The first Cayman land grants by the English Crown were made in 1734 and it is likely that these first settlers brought slaves. The holdings were granted to Campbell, Middleton, Bodden, Spofforth, Foster and Crymble. In 1773, the cartographer George Gauld drew the first map of Grand Cayman for the Royal Navy. He made a note in the margin, marking the population at 400 – half free and half slaves.
By 1802, when Edward Corbett did his census, the population of Grand Cayman had grown to 933, of which 545 were slaves.
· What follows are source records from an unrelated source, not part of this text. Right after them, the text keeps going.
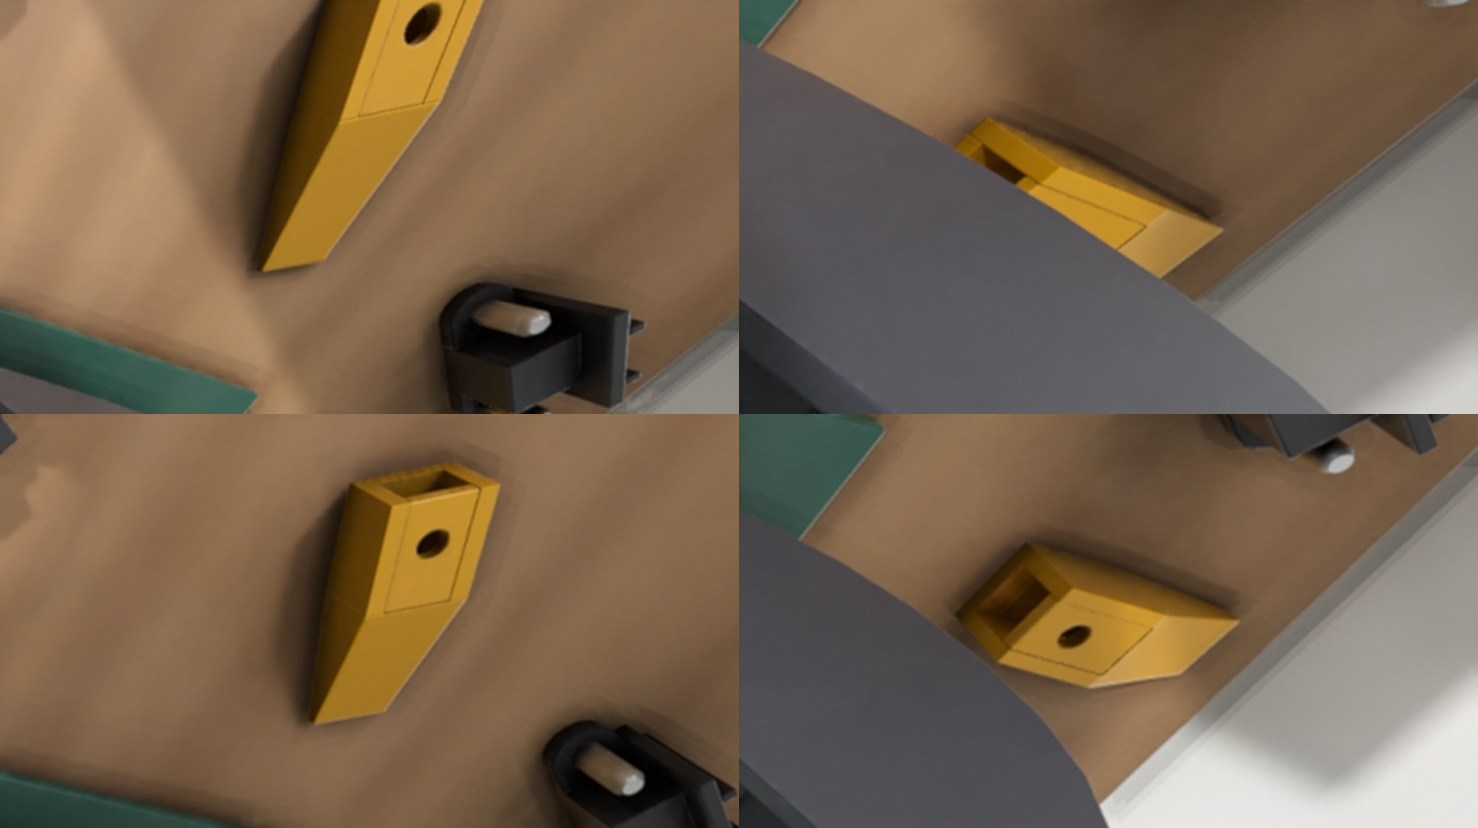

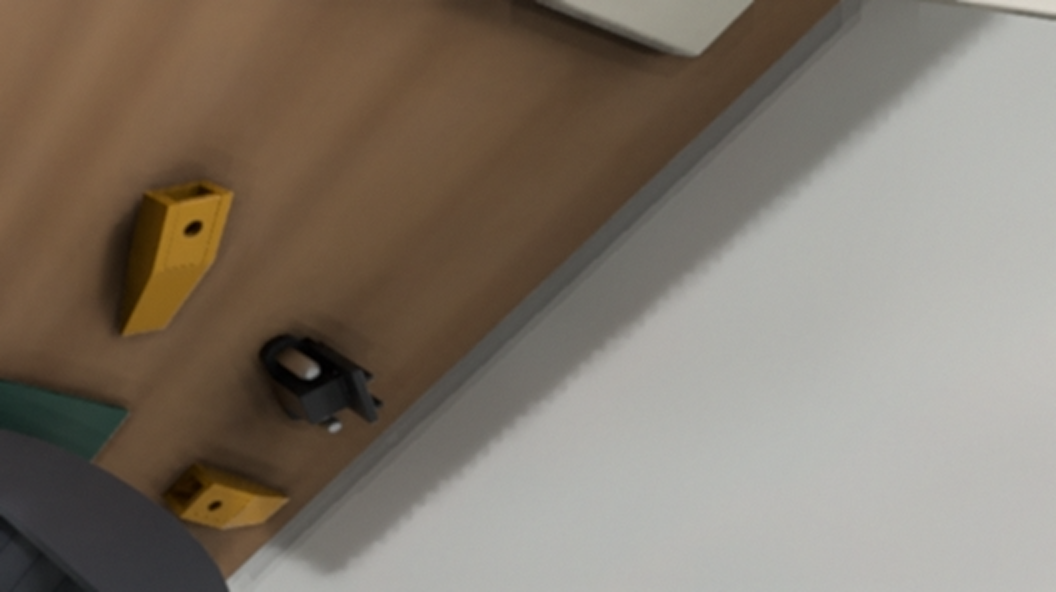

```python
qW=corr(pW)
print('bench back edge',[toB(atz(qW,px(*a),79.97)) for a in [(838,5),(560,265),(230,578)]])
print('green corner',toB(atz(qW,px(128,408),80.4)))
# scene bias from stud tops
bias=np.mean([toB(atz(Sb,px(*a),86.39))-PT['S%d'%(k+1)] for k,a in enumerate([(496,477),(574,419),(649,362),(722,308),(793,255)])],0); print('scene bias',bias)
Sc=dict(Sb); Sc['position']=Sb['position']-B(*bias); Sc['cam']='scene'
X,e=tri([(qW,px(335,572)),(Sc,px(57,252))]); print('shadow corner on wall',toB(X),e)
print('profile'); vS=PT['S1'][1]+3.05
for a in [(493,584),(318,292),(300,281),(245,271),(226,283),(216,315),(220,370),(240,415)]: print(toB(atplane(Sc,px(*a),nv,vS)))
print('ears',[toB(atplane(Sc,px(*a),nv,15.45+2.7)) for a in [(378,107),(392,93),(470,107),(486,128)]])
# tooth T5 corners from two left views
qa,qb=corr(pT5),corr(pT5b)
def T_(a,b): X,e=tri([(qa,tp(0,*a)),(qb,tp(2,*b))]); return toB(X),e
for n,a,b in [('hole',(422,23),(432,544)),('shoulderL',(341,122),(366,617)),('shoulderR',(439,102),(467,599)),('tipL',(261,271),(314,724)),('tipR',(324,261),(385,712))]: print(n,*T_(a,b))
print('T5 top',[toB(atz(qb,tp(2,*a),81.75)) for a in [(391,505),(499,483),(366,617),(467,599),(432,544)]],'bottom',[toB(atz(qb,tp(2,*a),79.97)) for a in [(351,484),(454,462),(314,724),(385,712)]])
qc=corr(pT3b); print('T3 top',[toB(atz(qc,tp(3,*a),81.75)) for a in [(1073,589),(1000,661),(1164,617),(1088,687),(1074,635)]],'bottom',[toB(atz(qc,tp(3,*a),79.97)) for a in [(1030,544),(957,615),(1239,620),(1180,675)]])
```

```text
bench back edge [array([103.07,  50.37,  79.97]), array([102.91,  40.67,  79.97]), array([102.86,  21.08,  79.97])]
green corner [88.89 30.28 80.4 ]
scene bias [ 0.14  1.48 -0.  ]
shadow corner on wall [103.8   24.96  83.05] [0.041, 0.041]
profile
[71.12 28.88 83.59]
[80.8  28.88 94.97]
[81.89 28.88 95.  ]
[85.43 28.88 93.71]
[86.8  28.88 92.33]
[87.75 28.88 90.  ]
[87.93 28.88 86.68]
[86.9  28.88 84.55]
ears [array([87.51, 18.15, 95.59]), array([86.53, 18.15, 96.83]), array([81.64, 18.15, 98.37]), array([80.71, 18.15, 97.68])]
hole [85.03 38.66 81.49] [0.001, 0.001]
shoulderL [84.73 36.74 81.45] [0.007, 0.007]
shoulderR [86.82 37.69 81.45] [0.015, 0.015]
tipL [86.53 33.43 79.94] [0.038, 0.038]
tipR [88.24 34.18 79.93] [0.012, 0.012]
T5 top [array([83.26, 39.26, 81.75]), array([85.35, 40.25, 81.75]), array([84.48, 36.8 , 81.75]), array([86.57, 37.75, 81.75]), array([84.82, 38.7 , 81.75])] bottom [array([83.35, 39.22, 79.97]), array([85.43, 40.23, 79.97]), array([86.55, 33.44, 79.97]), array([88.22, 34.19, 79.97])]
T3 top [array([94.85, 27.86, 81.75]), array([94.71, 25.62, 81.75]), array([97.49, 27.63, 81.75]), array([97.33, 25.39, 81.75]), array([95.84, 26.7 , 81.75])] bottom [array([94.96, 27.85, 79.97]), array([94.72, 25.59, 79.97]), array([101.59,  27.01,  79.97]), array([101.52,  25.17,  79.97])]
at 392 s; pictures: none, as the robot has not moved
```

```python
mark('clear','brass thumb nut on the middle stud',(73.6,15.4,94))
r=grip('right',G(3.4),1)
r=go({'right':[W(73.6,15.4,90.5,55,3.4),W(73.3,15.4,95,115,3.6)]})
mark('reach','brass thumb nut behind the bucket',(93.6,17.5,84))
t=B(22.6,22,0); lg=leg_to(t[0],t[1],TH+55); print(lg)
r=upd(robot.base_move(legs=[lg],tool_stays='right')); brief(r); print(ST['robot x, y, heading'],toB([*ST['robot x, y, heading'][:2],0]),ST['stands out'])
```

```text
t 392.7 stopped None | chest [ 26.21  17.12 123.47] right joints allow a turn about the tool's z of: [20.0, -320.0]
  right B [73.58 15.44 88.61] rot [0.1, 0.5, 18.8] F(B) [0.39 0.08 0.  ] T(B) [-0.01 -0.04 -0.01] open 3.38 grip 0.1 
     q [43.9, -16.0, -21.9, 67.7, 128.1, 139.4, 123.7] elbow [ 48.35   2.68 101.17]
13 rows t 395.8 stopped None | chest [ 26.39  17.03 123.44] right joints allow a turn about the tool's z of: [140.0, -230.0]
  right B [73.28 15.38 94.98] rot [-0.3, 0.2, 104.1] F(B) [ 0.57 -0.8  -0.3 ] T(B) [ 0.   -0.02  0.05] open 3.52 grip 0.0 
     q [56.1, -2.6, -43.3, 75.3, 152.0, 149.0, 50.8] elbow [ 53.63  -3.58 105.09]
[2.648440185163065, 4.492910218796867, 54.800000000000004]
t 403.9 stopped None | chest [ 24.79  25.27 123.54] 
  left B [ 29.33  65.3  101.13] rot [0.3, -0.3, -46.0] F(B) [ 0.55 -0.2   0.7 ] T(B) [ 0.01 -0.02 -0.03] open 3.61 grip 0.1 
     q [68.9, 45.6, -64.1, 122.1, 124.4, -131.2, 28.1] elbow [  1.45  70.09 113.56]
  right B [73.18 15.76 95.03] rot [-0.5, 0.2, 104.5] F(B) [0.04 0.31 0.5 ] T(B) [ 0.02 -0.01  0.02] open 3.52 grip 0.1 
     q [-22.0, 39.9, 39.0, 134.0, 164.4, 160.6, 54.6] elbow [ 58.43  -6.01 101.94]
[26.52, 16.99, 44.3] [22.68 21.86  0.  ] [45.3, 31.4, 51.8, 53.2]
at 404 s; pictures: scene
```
Interestingly, only two of the original founding families (Foster and Bodden) still remain.
It is possible some of these families returned to Jamaica with their slaves having found Cayman unsuitable for planting on a large scale. According to Bertie Ebanks’ book ‘Cayman Emerges’, there were no more than 985 slaves, out of a total population of 2,000, when slavery was officially abolished in 1833, resulting in a ratio of about one slave to one non-slave.
This makes Cayman very unusual compared to other Caribbean islands, particularly Jamaica, where the ratio was 10 slaves to 1 free man at the time of emancipation. In exchange for their freedom, the claims of all the 116 Caymanian slave-owners totalled 447,765 Pounds Sterling.
To this day, Cayman has very good race relations and according to the author Gary Lee Roper, quoting from his book ‘Antebellum Slavery’, “Grand Cayman differs greatly from its neighbour Jamaica, in that there were no large plantations on the three small Cayman Islands, slaves were limited to the trades and domestic arts.”
This is part of what differentiates the Cayman Islands from other slave-owning nations in this time period. Although slavery existed in Cayman for about a century, it was not ultimately able to prosper because the main sources of industry on the island were not in areas that were conducive to slave trade, such as farming and agriculture.